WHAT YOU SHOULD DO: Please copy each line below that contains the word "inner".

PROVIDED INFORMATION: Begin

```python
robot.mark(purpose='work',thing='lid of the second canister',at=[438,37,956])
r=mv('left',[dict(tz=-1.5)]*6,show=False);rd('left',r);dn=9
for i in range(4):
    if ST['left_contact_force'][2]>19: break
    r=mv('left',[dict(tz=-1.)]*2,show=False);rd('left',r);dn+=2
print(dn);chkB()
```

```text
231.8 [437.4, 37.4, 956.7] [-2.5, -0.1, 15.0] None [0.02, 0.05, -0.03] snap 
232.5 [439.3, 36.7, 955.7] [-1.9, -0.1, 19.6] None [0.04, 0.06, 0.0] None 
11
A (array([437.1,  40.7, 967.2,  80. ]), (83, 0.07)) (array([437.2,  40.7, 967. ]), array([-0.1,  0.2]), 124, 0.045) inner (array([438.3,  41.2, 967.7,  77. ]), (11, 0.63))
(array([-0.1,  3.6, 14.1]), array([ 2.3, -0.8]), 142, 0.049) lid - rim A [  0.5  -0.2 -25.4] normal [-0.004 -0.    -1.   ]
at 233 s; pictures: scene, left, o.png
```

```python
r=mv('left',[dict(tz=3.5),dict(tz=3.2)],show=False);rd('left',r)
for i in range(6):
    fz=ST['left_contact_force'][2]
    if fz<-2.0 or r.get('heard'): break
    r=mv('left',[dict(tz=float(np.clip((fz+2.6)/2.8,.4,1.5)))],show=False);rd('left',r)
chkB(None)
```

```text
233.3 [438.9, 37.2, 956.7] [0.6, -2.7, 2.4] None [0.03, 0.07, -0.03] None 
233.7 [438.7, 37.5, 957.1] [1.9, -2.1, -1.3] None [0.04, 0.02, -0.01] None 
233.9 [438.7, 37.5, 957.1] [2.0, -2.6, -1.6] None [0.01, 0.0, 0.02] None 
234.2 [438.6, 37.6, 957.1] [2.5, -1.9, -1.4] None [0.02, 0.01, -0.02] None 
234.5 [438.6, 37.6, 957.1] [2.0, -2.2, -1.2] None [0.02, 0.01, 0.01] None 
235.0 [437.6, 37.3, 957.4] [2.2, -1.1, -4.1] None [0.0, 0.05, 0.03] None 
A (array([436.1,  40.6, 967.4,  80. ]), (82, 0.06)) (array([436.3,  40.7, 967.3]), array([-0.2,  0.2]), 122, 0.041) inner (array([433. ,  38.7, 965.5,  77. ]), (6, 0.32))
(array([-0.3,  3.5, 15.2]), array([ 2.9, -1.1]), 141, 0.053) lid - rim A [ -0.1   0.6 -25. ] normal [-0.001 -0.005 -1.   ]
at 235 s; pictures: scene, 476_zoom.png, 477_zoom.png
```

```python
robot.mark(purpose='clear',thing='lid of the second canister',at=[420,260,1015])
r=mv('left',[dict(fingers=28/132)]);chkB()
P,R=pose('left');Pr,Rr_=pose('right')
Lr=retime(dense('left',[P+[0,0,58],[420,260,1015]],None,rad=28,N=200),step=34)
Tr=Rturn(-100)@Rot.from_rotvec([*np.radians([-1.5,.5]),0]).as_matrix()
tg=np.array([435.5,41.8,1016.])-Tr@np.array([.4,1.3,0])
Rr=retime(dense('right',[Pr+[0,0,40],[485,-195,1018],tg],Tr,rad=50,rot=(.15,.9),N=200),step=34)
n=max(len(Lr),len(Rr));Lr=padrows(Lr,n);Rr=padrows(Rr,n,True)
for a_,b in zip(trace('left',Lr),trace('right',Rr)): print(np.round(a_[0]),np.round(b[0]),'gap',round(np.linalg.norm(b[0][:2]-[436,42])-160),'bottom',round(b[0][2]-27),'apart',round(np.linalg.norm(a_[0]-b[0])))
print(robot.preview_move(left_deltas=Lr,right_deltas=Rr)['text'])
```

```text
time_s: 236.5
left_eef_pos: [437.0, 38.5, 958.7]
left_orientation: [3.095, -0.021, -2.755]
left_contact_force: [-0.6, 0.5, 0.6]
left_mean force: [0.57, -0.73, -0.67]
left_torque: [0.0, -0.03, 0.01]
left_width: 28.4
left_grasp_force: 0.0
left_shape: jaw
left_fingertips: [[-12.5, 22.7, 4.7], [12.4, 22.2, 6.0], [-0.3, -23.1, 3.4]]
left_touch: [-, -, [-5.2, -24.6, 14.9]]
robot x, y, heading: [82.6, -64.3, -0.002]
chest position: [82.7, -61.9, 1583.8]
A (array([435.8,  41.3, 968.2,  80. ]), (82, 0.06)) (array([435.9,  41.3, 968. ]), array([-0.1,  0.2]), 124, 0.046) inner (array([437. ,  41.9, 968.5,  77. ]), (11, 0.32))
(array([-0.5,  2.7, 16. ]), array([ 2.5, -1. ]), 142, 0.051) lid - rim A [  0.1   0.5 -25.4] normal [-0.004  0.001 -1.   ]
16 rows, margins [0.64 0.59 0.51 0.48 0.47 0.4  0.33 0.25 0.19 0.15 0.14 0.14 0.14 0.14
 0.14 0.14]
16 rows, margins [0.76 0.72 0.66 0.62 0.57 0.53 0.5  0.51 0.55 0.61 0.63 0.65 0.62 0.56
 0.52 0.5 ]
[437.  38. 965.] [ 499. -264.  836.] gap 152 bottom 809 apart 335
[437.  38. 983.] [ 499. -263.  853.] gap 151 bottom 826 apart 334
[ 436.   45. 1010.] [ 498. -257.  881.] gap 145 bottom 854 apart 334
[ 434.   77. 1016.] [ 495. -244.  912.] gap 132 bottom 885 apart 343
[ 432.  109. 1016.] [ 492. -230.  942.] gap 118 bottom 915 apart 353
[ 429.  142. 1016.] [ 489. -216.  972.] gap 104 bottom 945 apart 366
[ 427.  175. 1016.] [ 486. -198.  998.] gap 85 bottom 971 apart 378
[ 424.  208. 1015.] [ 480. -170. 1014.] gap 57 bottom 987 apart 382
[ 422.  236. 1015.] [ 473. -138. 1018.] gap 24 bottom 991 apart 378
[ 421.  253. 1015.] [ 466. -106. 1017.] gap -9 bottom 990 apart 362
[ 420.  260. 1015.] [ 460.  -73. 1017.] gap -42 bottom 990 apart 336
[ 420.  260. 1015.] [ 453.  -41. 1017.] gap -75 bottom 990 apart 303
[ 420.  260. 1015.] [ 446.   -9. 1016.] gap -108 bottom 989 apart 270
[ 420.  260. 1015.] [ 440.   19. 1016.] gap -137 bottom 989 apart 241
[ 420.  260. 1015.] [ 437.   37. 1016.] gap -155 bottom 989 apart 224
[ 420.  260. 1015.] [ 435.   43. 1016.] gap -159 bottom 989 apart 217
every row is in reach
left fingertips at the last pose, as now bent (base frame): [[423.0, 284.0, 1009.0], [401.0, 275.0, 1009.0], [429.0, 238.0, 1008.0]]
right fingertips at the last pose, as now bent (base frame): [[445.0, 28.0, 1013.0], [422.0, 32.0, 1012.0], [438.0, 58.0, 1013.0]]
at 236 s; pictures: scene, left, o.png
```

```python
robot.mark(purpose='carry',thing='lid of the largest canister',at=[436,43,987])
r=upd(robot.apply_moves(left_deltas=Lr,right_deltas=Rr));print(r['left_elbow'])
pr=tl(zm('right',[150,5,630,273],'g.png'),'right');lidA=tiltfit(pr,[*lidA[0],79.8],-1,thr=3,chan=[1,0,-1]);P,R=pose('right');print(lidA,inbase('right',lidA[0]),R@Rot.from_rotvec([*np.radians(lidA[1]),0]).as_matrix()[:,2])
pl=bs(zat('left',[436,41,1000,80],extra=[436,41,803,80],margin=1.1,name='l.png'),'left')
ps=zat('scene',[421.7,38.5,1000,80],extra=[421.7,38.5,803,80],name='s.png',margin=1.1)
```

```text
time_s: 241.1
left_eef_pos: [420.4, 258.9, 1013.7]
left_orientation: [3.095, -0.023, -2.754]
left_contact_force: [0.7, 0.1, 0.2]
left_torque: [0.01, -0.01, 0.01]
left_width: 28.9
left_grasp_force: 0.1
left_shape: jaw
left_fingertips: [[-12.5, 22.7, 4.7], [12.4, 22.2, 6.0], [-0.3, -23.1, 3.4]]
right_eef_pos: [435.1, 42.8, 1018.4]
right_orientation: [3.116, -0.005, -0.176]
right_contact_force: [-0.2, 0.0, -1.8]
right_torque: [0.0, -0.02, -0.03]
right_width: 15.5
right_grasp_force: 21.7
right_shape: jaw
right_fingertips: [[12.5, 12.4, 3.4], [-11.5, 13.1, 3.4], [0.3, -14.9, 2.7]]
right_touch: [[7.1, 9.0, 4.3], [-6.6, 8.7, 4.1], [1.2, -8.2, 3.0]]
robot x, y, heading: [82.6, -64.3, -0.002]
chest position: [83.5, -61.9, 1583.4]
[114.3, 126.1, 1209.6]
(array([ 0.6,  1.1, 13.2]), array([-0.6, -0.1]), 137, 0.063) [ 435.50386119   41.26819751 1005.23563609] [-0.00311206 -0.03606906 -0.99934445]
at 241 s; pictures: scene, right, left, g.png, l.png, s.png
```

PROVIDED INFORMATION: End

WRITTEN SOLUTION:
A (array([437.1,  40.7, 967.2,  80. ]), (83, 0.07)) (array([437.2,  40.7, 967. ]), array([-0.1,  0.2]), 124, 0.045) inner (array([438.3,  41.2, 967.7,  77. ]), (11, 0.63))
A (array([436.1,  40.6, 967.4,  80. ]), (82, 0.06)) (array([436.3,  40.7, 967.3]), array([-0.2,  0.2]), 122, 0.041) inner (array([433. ,  38.7, 965.5,  77. ]), (6, 0.32))
A (array([435.8,  41.3, 968.2,  80. ]), (82, 0.06)) (array([435.9,  41.3, 968. ]), array([-0.1,  0.2]), 124, 0.046) inner (array([437. ,  41.9, 968.5,  77. ]), (11, 0.32))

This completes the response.